December 9, 2014
Police investigators in October visited the headquarters of
mobile telephone and Internet service providers operating in Cambodia to
examine their routers and other equipment, and to look at the
companies’ billing records and data logs, according to documents
obtained last month and an interview with a senior police official.
In a letter dated October 7, Mao Chakrya, the director of the
Telecommunication Regulator of Cambodia (TRC), ordered all phone and
Internet providers to open their doors to investigators from the
Interior Ministry’s internal security department, so they could “study
in detail the technical equipment of all the operators.”
The letter instructed the providers to prepare documents in advance
for the police investigator to examine, including billing information
and data logs. Providers were also told to make their own technicians
available for questioning by the internal security department, and to
provide access to key components of their networks—through which private
user information could be collected.
In some cases, the letter was accompanied by a 25-page questionnaire
that requested detailed information about a company’s network
infrastructure.
The Files
• The TRC’s letter to mobile operators and Internet service providers (Khmer)
• The TRC’s letter to mobile operators and Internet service providers (English)
• The fixed Internet investigation form (English)
Mr. Chakrya said Monday he was out of the country and declined to
comment, but Chhay Sinarith, the director of the Interior Ministry’s
internal security department, confirmed last week that the inspections
had taken place.
Lieutenant General Sinarith said the operation was launched to target
scammers who use Voice over Internet Protocol, or VoIP, to carry out
online fraud schemes. Scores of Chinese, Taiwanese and South Korean
nationals have been arrested in Cambodia in recent years for running
VoIP scams to defraud victims in their home countries.
“We checked VoIP because in previous instances, Internet crime was
usually committed by Chinese nationals in order to extort money,” he
said. “We want to know the methods these groups are using.”
Lt. Gen. Sinarith claimed the inspections were carried out to enforce
a 2012 inter-ministerial directive, which notes the use of mobile
phones, VoIP and the Internet by individuals “committing terrorist
activities, cross-border crimes, robberies, kidnappings, murders, drug
trafficking, human trafficking” and “economic offenses.”

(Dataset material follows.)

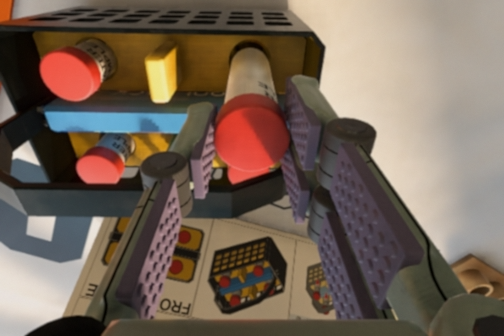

He said the government had no intention of delving further into user
data or other information that could potentially be retrieved from its
inspection of company networks.
“What we do is based on the law. We cannot detect or listen to
private conversations because it would violate the privacy of the
individual,” he said.
Executives at two telecommunications firms, speaking on condition of
anonymity, confirmed that government investigators had visited their
headquarters in October to conduct the inspections, although they
declined to go into detail about what equipment was examined.

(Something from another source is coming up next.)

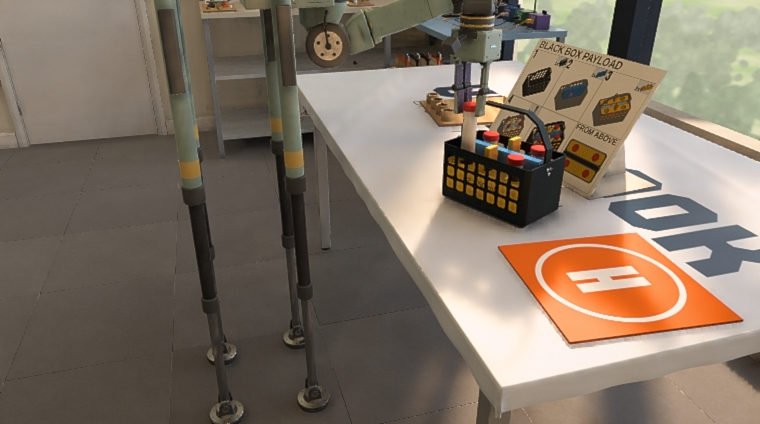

The October 7 letter ordering companies to submit to inspections came
just four days after Deputy Prime Minister Sok An signed into effect
the Cyber War Team, a government unit tasked with monitoring the
Internet and social media in order to “protect the government’s stance
and prestige.”
Mark Rasch, the former head of the U.S. Department of Justice’s
computer crime unit and a vice president of U.S. intelligence contractor
Science Applications International Corporation, said inspecting network
equipment was a legitimate way to root out VoIP syndicates, but could
also give the government the information needed to monitor a network.
These inspections, he said, are like probing the locks on a door.

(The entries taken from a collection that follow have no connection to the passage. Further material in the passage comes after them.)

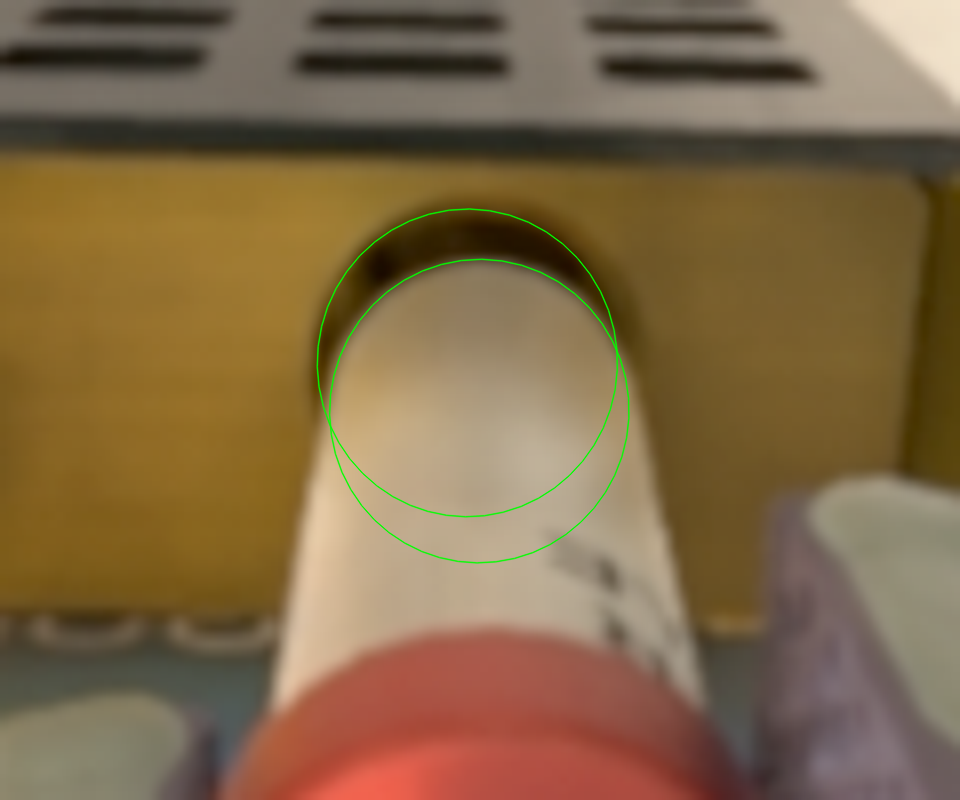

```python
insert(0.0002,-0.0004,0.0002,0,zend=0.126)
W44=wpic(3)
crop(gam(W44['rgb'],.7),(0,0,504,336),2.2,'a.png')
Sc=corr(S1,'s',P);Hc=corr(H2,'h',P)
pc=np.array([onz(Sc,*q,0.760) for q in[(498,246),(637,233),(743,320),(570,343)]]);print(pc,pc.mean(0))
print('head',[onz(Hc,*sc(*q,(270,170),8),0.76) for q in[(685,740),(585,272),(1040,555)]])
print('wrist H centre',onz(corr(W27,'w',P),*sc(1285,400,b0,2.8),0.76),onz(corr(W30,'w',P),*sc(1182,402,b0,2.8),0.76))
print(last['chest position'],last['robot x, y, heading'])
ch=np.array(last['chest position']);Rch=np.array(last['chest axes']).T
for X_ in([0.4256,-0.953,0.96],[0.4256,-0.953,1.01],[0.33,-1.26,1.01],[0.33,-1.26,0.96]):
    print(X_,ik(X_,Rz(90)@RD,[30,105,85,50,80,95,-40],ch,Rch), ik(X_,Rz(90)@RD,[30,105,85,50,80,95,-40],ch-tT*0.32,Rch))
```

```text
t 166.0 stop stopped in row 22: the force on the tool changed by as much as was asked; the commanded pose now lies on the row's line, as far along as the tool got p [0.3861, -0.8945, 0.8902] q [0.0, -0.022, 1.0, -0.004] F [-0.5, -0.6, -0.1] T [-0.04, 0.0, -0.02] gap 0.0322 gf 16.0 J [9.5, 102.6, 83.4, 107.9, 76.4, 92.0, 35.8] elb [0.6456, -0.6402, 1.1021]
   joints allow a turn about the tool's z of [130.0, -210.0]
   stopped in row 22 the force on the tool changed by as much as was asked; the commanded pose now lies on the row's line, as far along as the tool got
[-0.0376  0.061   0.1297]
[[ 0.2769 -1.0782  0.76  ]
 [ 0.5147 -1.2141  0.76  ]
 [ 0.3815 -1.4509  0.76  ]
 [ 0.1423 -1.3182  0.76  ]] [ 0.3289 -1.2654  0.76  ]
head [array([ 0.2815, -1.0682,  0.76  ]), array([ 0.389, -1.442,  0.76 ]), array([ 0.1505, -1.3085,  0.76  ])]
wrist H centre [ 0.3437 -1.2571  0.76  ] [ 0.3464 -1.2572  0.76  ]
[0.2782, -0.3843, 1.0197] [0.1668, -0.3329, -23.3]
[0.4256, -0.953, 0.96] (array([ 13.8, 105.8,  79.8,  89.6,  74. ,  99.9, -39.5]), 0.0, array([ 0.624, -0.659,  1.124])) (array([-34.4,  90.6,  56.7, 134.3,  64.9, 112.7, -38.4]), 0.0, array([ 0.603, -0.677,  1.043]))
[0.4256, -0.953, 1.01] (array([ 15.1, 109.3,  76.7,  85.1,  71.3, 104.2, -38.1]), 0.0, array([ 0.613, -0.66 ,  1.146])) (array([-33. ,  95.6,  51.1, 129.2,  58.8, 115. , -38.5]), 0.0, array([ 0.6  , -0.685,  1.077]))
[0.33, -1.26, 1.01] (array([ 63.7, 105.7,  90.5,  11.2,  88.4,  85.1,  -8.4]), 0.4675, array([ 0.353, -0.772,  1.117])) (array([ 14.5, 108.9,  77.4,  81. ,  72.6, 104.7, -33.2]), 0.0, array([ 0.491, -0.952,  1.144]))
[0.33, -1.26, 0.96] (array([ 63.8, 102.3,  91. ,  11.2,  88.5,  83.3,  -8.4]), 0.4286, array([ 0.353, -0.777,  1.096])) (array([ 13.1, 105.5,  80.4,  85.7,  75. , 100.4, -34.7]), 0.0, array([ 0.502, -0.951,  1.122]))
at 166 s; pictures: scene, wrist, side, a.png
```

They could help make sure the locks are secure, but could also provide
information that would allow the locks to be picked in the future.
“What makes this somewhat troubling is that the law enforcement or
intelligence agencies can, and likely will, collect information on their
own,” he said. “What you need is assurances from the government that
they’re not.”
“It’s a delicate balance in the national security arena between the
telcos to be secure from adversary attacks and for them to be vulnerable
to attacks—even by their own government.”